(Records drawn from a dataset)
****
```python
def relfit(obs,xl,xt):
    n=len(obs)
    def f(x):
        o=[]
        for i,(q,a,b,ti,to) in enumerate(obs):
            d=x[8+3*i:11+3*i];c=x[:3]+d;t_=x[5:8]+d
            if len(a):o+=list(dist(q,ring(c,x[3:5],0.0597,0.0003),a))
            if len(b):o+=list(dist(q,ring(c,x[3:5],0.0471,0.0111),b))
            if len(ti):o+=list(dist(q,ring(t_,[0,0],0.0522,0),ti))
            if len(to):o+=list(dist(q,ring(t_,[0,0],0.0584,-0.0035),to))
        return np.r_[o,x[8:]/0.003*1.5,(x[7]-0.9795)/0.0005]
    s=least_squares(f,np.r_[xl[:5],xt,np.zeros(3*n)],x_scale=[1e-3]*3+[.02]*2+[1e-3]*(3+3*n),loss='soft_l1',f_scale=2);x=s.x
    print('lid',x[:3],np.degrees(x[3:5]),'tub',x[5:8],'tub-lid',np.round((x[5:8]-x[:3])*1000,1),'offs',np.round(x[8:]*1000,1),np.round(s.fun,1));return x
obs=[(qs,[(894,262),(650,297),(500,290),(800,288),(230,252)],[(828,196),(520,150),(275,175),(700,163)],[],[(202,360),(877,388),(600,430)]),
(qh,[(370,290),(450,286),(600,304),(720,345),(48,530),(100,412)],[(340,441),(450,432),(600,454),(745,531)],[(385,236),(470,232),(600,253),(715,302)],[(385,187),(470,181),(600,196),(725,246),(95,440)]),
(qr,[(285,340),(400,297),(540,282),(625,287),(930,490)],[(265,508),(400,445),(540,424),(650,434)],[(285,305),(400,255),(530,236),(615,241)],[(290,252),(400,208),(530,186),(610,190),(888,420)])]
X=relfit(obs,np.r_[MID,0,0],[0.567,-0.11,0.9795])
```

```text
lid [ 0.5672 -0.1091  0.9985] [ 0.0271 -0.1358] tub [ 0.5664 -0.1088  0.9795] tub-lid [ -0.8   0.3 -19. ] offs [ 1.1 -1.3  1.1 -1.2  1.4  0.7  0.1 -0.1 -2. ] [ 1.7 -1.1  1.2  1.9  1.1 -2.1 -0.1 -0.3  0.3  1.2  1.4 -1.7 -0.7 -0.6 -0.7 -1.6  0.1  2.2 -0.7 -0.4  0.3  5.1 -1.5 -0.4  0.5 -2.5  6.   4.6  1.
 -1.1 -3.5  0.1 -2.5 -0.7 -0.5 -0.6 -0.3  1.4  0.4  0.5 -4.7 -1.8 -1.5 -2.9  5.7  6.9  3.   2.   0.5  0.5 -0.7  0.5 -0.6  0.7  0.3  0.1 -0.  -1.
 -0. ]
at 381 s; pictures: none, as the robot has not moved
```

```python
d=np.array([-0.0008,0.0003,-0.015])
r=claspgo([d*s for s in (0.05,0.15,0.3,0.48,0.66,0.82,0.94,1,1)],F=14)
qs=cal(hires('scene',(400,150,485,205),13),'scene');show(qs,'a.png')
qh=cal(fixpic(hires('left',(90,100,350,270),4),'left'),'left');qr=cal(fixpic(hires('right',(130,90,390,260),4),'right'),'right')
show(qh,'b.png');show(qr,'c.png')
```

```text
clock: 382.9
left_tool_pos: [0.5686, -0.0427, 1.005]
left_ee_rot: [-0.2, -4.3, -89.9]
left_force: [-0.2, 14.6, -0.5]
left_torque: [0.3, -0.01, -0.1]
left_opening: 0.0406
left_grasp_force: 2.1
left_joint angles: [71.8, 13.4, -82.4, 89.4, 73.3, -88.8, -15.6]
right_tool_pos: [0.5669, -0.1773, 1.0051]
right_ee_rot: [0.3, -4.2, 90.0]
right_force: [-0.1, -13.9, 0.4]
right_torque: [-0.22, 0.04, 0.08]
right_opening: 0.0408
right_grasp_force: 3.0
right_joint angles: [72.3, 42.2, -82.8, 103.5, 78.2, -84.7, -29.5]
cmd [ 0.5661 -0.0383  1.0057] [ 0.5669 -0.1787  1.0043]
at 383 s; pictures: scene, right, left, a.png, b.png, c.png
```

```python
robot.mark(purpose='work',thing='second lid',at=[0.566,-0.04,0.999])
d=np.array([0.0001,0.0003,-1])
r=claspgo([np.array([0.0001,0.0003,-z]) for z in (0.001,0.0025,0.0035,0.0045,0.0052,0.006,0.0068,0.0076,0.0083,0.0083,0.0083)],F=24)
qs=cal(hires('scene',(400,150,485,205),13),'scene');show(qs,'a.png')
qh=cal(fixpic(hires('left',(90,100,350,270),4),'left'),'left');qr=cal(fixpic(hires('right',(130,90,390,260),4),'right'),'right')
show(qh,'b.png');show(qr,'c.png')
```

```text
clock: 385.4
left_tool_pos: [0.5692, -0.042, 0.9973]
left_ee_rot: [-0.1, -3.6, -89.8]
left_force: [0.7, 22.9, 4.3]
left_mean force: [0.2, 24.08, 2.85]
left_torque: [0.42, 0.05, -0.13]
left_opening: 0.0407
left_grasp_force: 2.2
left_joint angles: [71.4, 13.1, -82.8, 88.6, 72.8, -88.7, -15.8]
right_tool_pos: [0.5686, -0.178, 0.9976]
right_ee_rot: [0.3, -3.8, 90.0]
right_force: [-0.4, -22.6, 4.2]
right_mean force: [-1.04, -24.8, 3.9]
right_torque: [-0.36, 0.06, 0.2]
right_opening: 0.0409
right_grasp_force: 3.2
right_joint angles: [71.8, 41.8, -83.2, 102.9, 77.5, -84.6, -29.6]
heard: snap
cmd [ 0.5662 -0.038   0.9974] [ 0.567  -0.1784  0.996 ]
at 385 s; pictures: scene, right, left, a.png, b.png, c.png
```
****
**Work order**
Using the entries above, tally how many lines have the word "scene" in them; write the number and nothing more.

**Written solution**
4